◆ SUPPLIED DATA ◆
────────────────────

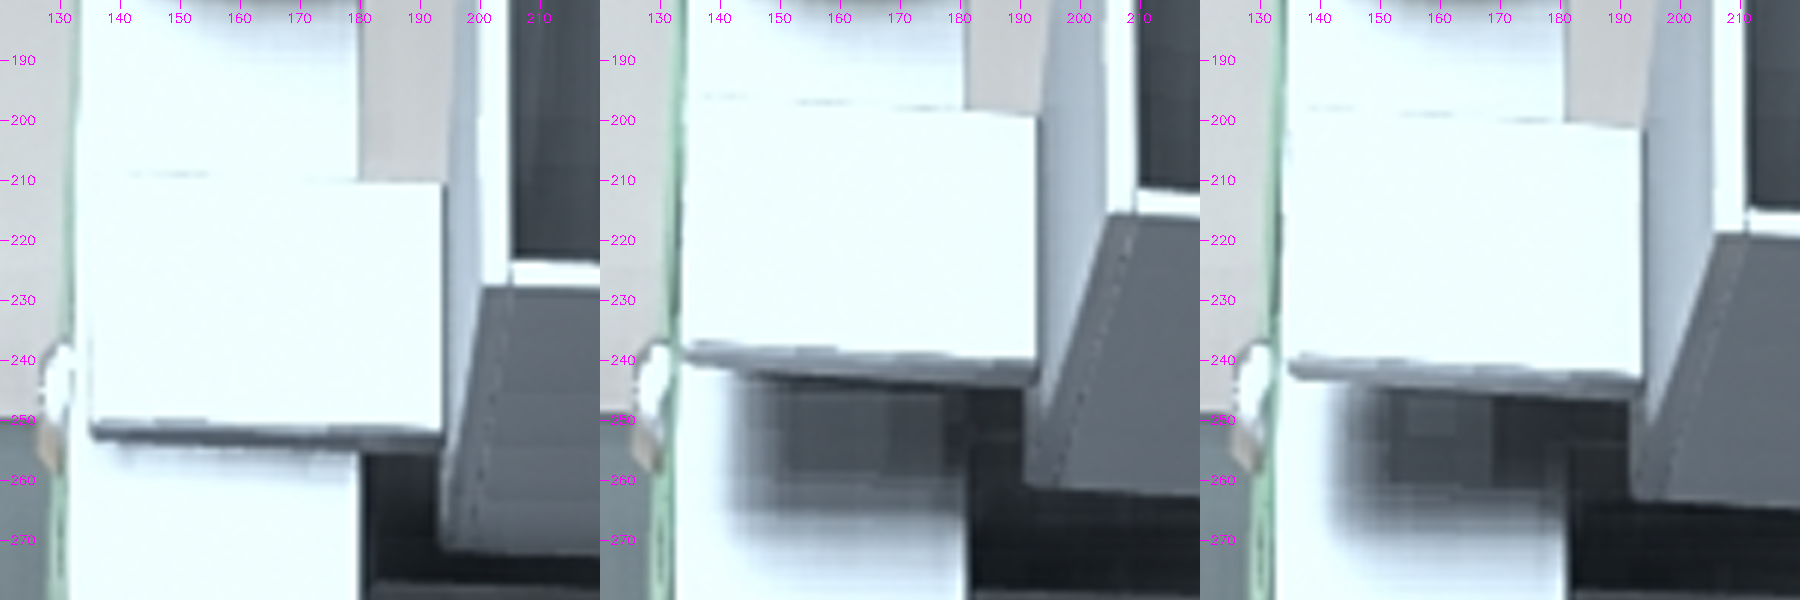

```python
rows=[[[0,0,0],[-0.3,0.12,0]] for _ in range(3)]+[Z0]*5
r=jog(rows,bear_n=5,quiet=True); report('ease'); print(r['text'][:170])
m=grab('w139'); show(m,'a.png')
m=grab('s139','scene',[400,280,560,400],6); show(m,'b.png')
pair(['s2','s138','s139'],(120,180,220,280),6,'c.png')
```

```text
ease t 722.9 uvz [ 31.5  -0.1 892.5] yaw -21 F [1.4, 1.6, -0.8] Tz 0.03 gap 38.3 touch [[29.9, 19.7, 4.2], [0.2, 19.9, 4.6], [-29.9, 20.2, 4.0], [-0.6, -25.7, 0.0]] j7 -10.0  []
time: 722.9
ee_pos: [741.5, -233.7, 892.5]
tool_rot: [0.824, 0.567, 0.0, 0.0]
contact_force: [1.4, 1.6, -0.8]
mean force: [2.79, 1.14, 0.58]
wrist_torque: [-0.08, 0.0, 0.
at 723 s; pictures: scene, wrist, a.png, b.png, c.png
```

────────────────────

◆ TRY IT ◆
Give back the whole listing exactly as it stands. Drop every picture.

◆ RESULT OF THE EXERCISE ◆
```python
rows=[[[0,0,0],[-0.3,0.12,0]] for _ in range(3)]+[Z0]*5
r=jog(rows,bear_n=5,quiet=True); report('ease'); print(r['text'][:170])
m=grab('w139'); show(m,'a.png')
m=grab('s139','scene',[400,280,560,400],6); show(m,'b.png')
pair(['s2','s138','s139'],(120,180,220,280),6,'c.png')
```

```text
ease t 722.9 uvz [ 31.5  -0.1 892.5] yaw -21 F [1.4, 1.6, -0.8] Tz 0.03 gap 38.3 touch [[29.9, 19.7, 4.2], [0.2, 19.9, 4.6], [-29.9, 20.2, 4.0], [-0.6, -25.7, 0.0]] j7 -10.0  []
time: 722.9
ee_pos: [741.5, -233.7, 892.5]
tool_rot: [0.824, 0.567, 0.0, 0.0]
contact_force: [1.4, 1.6, -0.8]
mean force: [2.79, 1.14, 0.58]
wrist_torque: [-0.08, 0.0, 0.
at 723 s; pictures: scene, wrist, a.png, b.png, c.png
```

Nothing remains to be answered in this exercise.